Leven in een kolonie
Vogels die in een kolonie leven en dus ook paren en broeden, hebben een groot voordeel: veel vogels kunnen zorgen dan predatoren (indringers) hun samenleving niet verstoren. Ook vormt de kolonie een crèche als het ouderpaar op zoek gaat naar voedsel. Andere vogels zorgen dan voor bescherming en tegen de eventuele kou. Vaak ook gebruiken ouders soortgenoten voor de opvoeding van hun kinderen. Meestal zijn dat jongen uit eerdere nesten, maar het kunnen ook vreemde soortgenoten zijn. Die leren de jongen dan voor voedsel te zorgen, vliegen of zwemmen. Voor hen is dit ervaring opdoen voor als ze zelf aan de voortplantingscyclus gaan beginnen.

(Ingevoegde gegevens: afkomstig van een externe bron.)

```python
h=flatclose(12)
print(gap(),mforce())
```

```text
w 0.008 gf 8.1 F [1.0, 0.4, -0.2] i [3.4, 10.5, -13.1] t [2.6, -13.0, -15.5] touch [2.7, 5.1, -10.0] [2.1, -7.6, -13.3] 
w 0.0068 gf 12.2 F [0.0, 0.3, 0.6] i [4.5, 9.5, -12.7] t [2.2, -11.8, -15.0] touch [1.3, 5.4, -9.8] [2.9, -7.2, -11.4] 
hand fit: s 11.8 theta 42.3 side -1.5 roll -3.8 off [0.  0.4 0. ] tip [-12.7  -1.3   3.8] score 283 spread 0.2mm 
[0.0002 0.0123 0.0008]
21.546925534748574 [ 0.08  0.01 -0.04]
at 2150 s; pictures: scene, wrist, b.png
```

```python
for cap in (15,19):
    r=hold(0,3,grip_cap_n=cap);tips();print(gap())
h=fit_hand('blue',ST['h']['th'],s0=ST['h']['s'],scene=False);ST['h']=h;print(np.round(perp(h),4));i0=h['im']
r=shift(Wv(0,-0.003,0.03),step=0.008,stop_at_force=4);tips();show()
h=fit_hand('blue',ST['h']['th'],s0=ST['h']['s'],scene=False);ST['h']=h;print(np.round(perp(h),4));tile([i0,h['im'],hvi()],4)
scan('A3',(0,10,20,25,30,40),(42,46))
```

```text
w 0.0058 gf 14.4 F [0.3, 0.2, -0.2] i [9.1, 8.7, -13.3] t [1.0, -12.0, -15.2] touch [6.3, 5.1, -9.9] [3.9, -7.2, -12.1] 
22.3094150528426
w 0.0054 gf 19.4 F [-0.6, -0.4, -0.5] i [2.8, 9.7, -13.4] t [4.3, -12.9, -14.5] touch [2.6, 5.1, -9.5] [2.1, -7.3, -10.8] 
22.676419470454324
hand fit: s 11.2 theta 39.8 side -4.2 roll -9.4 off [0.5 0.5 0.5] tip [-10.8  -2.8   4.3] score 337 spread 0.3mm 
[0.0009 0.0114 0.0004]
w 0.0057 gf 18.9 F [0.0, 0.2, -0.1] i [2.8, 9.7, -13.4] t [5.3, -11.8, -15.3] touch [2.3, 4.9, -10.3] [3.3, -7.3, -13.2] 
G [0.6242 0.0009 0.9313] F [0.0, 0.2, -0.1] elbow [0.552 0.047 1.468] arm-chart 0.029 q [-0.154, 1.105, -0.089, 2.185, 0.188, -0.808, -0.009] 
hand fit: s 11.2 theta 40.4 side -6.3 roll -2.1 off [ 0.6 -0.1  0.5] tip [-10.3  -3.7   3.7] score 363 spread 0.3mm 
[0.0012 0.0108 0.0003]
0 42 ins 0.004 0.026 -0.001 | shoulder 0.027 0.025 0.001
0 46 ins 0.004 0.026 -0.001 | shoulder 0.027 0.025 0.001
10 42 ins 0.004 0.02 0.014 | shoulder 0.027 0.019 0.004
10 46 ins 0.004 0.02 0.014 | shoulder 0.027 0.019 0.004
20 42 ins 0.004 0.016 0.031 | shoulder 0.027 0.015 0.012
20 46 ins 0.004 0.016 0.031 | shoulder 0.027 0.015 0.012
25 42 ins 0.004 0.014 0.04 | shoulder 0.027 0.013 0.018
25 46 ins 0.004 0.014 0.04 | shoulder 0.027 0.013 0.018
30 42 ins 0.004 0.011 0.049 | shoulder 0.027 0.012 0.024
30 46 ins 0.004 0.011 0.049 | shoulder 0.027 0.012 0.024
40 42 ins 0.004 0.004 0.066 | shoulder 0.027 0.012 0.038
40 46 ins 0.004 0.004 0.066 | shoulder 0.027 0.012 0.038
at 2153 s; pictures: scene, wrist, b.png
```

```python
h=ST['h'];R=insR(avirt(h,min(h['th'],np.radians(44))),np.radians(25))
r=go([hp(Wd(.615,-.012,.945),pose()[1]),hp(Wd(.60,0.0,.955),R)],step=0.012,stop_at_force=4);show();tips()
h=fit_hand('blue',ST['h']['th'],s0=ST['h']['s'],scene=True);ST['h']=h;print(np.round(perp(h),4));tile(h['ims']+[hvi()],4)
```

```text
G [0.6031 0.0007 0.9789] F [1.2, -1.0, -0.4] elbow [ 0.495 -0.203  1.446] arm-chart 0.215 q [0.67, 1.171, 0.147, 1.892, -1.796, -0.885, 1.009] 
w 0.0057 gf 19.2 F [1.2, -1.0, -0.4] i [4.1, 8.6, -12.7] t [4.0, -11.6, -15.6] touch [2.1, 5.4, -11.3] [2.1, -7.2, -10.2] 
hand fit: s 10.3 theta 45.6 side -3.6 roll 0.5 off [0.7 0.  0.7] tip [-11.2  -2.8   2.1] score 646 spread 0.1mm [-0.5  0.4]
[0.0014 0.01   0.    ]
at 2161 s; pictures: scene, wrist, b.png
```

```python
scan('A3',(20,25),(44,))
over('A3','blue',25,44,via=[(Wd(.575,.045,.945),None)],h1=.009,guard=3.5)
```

Afhankelijk van de ecologische omstandigheden vormen vogels dus broedparen. Ook de omstandigheden zorgen voor de manier waarop de jongen worden grootgebracht. Vogels die heel oud worden (zoals papegaaien en grote roofvogels) gaan een binding aan voor het leven. Door het vertrouwen in elkaar kunnen zij hun jongen een goede, gedegen opvoeding geven.